The effectiveness of gabapentin for neuropathic pain, including data from previously unpublished trials, has been re-evaluated. Recent litigation procedures in the United States have revealed that the promotion of Neurontin (gabapentin), for the treatment of pain conditions, was assisted by selective publication and citation of studies with favourable outcomes.

Countries which have licensed gabapentin for neuropathic pain (including New Zealand) would not have had access to these hidden trials and would have based recommendations only on the available published data.

Previous data indicated that gabapentin has a moderate analgesic effect in about 25 % of patients with neuropathic pain (NNT* of 4).1 Inclusion of the hidden data indicates that gabapentin has a minor role in pain control and that the NNT is about 6–8, that is, only about 15% of patients will derive some benefit. Furthermore, newly available information shows that adverse effects can occur such as dizziness ( NNH† of 8), confusion or ataxia (NNH of 10) and oedema (NNH of 11). Finally, there is very little evidence that the degree of analgesia is dose related, whereas toxicity is dose dependent.

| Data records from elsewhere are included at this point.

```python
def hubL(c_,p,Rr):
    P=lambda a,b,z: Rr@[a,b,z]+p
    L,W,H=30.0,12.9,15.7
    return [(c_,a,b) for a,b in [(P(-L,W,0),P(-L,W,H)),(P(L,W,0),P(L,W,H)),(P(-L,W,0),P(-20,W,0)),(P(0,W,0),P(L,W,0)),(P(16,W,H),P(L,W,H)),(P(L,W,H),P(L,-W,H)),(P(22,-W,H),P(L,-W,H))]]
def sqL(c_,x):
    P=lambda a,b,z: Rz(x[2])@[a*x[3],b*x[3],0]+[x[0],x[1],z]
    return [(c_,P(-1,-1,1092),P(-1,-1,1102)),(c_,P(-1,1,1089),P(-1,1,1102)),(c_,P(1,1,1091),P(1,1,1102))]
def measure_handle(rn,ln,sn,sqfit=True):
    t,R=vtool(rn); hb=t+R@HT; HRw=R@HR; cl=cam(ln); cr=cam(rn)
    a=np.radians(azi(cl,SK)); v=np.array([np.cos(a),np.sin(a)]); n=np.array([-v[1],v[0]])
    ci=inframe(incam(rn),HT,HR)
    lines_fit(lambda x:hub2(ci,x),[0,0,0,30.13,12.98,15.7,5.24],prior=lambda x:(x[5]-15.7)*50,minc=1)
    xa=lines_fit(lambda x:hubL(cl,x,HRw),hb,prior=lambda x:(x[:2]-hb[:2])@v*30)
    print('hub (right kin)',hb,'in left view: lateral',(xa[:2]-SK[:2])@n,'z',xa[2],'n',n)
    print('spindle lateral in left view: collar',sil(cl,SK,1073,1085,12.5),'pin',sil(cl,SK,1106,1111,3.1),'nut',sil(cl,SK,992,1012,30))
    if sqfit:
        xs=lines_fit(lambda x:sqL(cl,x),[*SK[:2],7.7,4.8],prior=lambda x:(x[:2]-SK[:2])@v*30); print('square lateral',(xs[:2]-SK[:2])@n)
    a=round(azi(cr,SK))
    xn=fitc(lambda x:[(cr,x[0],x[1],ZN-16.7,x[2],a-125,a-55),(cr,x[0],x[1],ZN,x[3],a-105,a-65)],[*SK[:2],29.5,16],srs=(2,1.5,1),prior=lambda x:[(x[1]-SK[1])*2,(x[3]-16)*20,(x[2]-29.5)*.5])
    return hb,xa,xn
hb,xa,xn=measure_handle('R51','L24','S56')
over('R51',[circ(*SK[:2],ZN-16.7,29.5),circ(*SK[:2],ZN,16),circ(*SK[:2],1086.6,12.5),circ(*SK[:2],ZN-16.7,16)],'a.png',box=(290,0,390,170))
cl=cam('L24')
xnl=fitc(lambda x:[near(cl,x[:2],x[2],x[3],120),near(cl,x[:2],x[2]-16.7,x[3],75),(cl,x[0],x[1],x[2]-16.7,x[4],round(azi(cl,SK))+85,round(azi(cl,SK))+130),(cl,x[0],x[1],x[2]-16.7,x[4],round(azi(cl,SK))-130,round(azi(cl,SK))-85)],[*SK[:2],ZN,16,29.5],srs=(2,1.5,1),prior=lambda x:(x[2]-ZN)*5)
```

Conclusions and recommendations (adapted from Therapeutics Initiative, 20102)

  • Evidence from all clinical trials suggests that gabapentin has a minor role in pain control
  • Gabapentin reduces neuropathic pain by less than 1 point on a 0 – 10 scale and may benefit about 15% of patients
  • Adverse effects occur in about the same number of people, although these can be relatively mild.
  • A test of benefit versus harm can be made after one to two days at a low dose (100 – 900 mg daily)
  • Benefit is unlikely to increase with higher doses or longer treatment
  • Gabapentin should be used with caution in people at risk of cognitive disturbance, falls or when oedema may aggravate an underlying condition
  • Regularly assess patients taking gabapentin. Assessment of benefits or adverse effects can be made by stopping for one to two days.

As with other antiepileptics, gabapentin can increase suicidal thoughts and behaviour. Patients should be monitored for the emergence or worsening of depression, suicidal thoughts or behaviour, or any unusual changes in mood or behaviour.3

References

  1. Wiffen PJ, McQuay HJ, Rees J, Moore RA. Gabapentin for acute and chronic pain. Cochrane Database Syst Rev 2005;3: CD005452.
  2. Therapeutics Initiative. Gabapentin for pain: New evidence from hidden data. Therapeutics Letter 75. University of British Columbia. Available from: www.ti.ubc.ca/letter75 (Accessed May, 2010).
  3. Medsafe. Gabapentin Data Sheet. Available from: www.medsafe.govt.nz/profs/Datasheet/a/ArrowGabapentincap.htm (Accessed May 2010).